Because all the advice was fabulous in its own way, but it was contradictory. Writing is SO SUBJECTIVE, you guys. What one person thinks is great might grate on someone else’s nerves. (Did you see what I did that? BOOM, WORDPLAYED!) I had to step back for a day and just let it all simmer.
As part of being in the contest, we were also required to comment on other people’s entries. There were so many great ones. So much talent out there. Then I found myself in the position of trying to help someone polish a query and first page in a way that kept their voice intact. It gave me even more respect for the mentors, because they left lengthy helpful feedback, and it’s not easy.
This is getting long. Please feel free to grab a snack. I’ll wait.
Okay. We good? Great.
I was finally ready to come back and tackle revisions. My query has always been my nemesis. I cringe when I think about the first batch of queries I sent out for Eden. They didn’t do her justice at all. In fact, my CP Tana told me that she basically expected my pages to be horrid the first time she read my query, and was pleasantly surprised. Thank goodness she didn’t run away after that! Most of the suggestions focused on the query, which still needed work. I punched and molded and cut and squeezed that query, and I was pretty happy with the results. The first page was less intensive surgery, but I made some tweaks here and there to tighten it, add a bit more tension, take out some superfluous information.
With a whirl and a twirl, I sent my shiny new entry to some people to look it over again. And then began the madness. More to fix. Maybe this is actually worse. I like how you did it the first time better. Add more. Say less. And the voices in my head started to take over. They bound and gagged my voice and threw her in a trunk, and I was left to figure out which combination of others’ voices to listen to. I went to bed feeling defeated, because it would NEVER be right.
After a sleep and an overfull day of work, I was back at it. I stared at the entry. And stared some more. And changed some things. And changed them back. What if I don’t follow this person’s suggestion? Will they be upset? Will they think I can’t take critique? Because I can totally take critique. Critique me senseless. (Already there.) What if this person is right? It doesn’t feel like me, but maybe it doesn’t need to. Maybe I SHOULD do it that way.
That’s when my voice liberated herself and yelled at me. Why are you letting what everyone else thinks make you doubt what you know? she asked. Who knows your story? Who knows your characters? YOU DO.

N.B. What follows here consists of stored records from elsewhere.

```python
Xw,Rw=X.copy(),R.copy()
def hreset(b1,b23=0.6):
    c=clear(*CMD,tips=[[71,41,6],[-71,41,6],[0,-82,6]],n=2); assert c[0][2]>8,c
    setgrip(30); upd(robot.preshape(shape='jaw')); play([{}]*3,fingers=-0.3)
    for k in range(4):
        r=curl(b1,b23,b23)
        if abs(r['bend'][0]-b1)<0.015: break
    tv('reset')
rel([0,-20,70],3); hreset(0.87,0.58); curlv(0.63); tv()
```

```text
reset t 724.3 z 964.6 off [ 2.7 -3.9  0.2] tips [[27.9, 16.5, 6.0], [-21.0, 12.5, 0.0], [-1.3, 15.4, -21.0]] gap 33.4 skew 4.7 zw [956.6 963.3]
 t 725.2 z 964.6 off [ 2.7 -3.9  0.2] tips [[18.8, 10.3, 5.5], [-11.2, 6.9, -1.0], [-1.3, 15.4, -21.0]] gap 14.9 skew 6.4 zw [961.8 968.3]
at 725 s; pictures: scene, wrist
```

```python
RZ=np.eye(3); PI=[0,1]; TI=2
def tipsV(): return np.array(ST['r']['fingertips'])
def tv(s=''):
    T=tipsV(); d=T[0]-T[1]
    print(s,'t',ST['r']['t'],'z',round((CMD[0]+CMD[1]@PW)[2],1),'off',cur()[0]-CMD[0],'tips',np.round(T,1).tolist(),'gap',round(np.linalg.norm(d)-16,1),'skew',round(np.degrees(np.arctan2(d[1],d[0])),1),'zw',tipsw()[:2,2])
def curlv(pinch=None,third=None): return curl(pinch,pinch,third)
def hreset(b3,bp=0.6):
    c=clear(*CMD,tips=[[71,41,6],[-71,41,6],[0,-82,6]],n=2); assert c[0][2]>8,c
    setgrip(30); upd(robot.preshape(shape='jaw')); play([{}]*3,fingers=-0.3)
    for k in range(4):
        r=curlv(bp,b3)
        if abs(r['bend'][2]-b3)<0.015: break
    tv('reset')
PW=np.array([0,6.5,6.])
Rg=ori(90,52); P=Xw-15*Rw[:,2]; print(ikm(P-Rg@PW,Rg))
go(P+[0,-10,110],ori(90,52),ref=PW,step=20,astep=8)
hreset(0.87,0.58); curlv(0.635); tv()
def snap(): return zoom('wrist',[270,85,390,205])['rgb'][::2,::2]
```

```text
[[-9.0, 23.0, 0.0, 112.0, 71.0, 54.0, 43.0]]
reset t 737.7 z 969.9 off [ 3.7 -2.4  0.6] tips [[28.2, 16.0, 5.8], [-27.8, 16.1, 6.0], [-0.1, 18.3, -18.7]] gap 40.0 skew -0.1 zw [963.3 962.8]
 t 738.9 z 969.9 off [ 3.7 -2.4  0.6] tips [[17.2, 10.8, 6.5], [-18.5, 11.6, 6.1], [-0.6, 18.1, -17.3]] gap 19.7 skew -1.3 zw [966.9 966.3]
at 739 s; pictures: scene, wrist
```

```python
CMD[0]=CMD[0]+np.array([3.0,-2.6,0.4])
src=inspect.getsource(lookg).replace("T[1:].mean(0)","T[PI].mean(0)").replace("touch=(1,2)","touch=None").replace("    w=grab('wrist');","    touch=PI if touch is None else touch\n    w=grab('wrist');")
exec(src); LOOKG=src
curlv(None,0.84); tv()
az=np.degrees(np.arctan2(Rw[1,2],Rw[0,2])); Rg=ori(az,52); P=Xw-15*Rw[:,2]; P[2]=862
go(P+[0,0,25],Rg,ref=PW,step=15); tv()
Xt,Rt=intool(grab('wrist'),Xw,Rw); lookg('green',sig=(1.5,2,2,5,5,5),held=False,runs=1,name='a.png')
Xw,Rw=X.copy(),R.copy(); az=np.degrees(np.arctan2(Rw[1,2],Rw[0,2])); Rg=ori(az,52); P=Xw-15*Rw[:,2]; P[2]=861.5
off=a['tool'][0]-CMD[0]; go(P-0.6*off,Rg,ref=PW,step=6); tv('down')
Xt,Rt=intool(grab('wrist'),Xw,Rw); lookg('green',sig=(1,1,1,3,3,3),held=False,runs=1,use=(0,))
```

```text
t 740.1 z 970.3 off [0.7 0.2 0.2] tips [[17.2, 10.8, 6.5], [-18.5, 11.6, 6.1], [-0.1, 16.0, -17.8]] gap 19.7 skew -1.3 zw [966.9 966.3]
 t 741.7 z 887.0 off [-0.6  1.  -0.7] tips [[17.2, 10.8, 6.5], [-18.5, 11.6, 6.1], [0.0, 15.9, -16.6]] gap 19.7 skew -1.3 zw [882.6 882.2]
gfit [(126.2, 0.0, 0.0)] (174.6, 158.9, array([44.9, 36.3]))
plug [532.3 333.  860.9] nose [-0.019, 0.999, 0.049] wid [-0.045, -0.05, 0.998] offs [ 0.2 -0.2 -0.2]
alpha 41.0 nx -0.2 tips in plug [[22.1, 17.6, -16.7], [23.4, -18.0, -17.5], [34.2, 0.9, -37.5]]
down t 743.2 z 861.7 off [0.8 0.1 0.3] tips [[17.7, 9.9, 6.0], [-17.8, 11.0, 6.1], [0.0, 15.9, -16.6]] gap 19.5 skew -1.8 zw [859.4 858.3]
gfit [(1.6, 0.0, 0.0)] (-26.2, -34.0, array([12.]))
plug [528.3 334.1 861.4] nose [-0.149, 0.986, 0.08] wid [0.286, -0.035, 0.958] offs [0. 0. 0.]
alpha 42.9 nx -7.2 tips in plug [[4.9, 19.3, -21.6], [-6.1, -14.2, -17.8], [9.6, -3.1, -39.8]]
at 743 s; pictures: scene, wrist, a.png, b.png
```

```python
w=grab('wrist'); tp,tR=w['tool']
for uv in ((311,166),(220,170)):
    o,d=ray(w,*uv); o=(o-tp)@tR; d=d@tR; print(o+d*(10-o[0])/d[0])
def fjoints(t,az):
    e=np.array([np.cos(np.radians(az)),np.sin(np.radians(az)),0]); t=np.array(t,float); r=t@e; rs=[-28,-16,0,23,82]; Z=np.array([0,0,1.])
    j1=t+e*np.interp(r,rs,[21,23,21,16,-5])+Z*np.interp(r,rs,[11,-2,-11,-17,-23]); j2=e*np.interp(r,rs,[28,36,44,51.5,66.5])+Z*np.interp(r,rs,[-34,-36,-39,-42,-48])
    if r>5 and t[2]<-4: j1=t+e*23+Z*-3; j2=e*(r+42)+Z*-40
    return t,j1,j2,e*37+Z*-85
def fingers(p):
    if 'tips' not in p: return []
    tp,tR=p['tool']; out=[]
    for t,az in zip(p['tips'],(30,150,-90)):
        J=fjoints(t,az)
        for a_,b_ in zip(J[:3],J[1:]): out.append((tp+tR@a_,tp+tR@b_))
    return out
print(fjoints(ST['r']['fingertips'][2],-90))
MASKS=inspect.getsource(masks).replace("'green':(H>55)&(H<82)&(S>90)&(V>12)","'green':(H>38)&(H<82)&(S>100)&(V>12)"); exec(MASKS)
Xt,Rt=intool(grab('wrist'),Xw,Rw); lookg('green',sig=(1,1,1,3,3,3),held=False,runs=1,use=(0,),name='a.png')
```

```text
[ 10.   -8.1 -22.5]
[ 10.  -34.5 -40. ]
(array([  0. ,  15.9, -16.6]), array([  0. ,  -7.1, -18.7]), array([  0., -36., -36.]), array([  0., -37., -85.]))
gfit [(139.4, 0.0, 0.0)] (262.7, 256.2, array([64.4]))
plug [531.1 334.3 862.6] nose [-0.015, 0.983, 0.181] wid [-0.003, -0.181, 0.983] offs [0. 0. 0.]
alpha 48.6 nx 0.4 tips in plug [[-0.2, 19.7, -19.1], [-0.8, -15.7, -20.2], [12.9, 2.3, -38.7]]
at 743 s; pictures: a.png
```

And she was right. Everyone was being so helpful, and, being a people pleaser, I didn’t want to let any of their help go to waste, didn’t want to let them down. But in trying to make everyone happy, I lost my own voice. Lost my confidence in myself and my writing and my story. I made the updates I resonated with, and left the rest alone. Tonight I sent my new entry off.
It may get agent attention, it may not. Of course, I hope it does. Even if it doesn’t, I would do this all over again in a heartbeat. Not only did I learn valuable information about how others read my query and first pages, I learned valuable information about myself. I know it sounds trite to say “it’s subjective,” but it is! Nothing has been a more prime example than this experience. It’s good to go to others. Necessary, even. Writing is solitary…the revision/query/and so on process shouldn’t be. Fresh eyes are always helpful. They open the writer up to see their work in new ways, from different angles.
But in the end, I am still the author. It’s my name on the project, and I get the final say. If I’m not passionate about my story because I have reworked it to the specifications of others, how can I possibly expect agents, editors, or publishers to be passionate about it? It has to be my voice, through and through. And my voice deserves to out there.